Beginning with an annoyingly long recounting of all the soviets preceding Brezhnev, the book hardly even talks about its namesake before its end. One of the opening lines, ‘as bad as Vladimir Lenin seemed […] Joseph Stalin was so much worse’, is one of the most amusingly cliche sentences I’d ever heard, and for it to be included in a serious historical work is almost obscene. It continues with a slew of misinformation, of which I shall bullet point a few examples for ease:

· The mistranslation of Khrushchev’s ‘we will bury you’ and label of it as aggressive, when the accurate translation is not at all, being more similar to ‘we will stand peacefully by your graveside’

· He confuses the idea of the revolutionary vanguard with the concept of the dictatorship of the proletariat (DOTP) – the vanguard is Lenin’s idea that an elite set of workers must complete revolution on behalf of the other workers, as the majority were not ready or educated enough to do so themselves. Editor confuses this with the Dictatorship of the Proletariat, which is actually close to a democracy – just only including workers, and intending to destroy all the other classes, and ends up saying the latter means the former.

· Lenin’s testament is somewhat misrepresented – only focusing on the critic of Stalin, not mentioning that Trotsky was also insulted in it, and then implying Trotsky simply let it get buried out of naivety – almost the whole politburo was insulted in it, and that was why it was buried

· More of just pure stupidity than a mistake, but the line that Beria opened up the gulags and released prisoners ‘for reasons that are still unclear’ is idiotic – it is entirely clear and straightforward that this was a ploy for Beria to gain power, to win over popular opinion. Editor actually goes on to talk about the power struggle almost immediately after, so how he failed to connect the dots is beyond me.

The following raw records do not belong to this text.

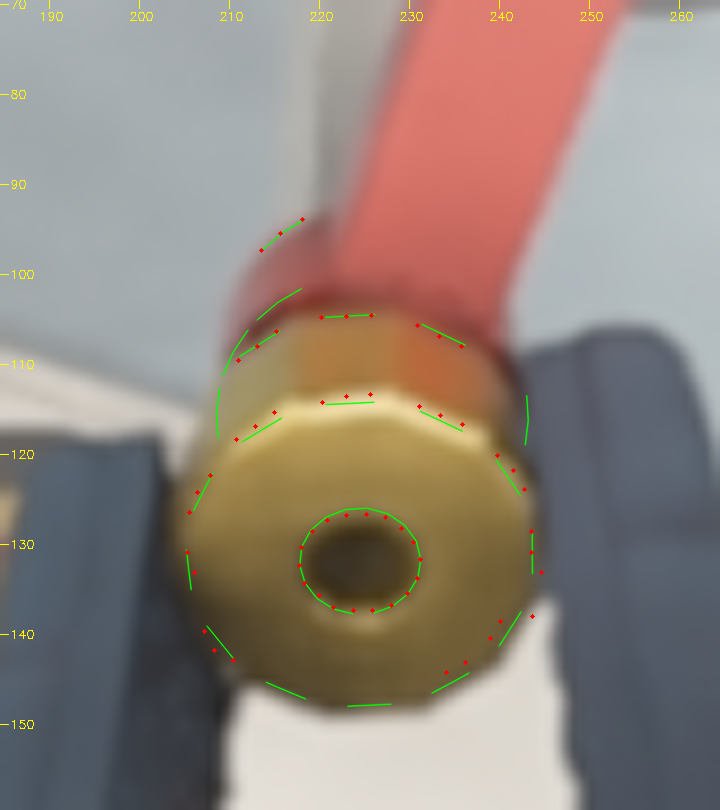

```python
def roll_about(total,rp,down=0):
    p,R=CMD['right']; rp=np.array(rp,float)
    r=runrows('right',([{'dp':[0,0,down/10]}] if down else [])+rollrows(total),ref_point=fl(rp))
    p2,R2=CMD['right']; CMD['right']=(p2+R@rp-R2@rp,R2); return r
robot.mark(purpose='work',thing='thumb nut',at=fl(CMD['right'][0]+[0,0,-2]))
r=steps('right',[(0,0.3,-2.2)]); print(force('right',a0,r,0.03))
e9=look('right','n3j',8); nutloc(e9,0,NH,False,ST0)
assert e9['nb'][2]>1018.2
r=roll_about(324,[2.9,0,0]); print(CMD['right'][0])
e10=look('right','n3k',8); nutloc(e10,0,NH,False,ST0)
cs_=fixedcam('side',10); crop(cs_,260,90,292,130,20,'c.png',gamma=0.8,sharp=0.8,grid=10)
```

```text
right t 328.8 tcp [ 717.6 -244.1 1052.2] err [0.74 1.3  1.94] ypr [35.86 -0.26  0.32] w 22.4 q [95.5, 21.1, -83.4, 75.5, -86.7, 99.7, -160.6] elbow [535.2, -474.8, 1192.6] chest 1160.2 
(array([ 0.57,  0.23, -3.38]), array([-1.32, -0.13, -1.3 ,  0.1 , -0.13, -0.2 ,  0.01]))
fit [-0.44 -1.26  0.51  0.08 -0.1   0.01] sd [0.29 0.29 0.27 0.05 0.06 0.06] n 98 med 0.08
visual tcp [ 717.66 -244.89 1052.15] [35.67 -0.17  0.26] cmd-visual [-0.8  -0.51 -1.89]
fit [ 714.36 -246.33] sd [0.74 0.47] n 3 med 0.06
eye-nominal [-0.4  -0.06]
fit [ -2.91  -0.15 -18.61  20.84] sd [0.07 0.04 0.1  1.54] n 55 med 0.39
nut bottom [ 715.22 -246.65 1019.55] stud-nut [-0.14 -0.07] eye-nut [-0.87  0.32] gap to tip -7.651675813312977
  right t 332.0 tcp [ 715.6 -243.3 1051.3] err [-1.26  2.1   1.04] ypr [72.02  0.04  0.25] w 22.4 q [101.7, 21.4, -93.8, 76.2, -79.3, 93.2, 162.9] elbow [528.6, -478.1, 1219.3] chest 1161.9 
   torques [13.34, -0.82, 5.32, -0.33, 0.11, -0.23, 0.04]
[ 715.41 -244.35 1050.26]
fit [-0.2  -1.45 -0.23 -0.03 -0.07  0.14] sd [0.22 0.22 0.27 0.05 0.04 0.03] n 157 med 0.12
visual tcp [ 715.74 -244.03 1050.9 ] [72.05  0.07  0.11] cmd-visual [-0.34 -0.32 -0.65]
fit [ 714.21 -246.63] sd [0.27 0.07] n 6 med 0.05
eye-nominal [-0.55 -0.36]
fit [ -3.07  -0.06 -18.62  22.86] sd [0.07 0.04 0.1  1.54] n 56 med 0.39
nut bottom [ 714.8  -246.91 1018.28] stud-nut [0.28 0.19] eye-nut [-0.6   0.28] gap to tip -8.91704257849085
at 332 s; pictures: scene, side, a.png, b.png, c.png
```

When it finally gets to Brezhnev, the book is interesting enough – but incredibly brief considering the amount of time which is spent on other Soviet Leaders, who all seem to give very little necessary context. It is entirely not worth it, and I feel cheated out of the £2 I spent on it. There is not much to conclude, so I shall just summarise here what is obvious: I do not recommend this book.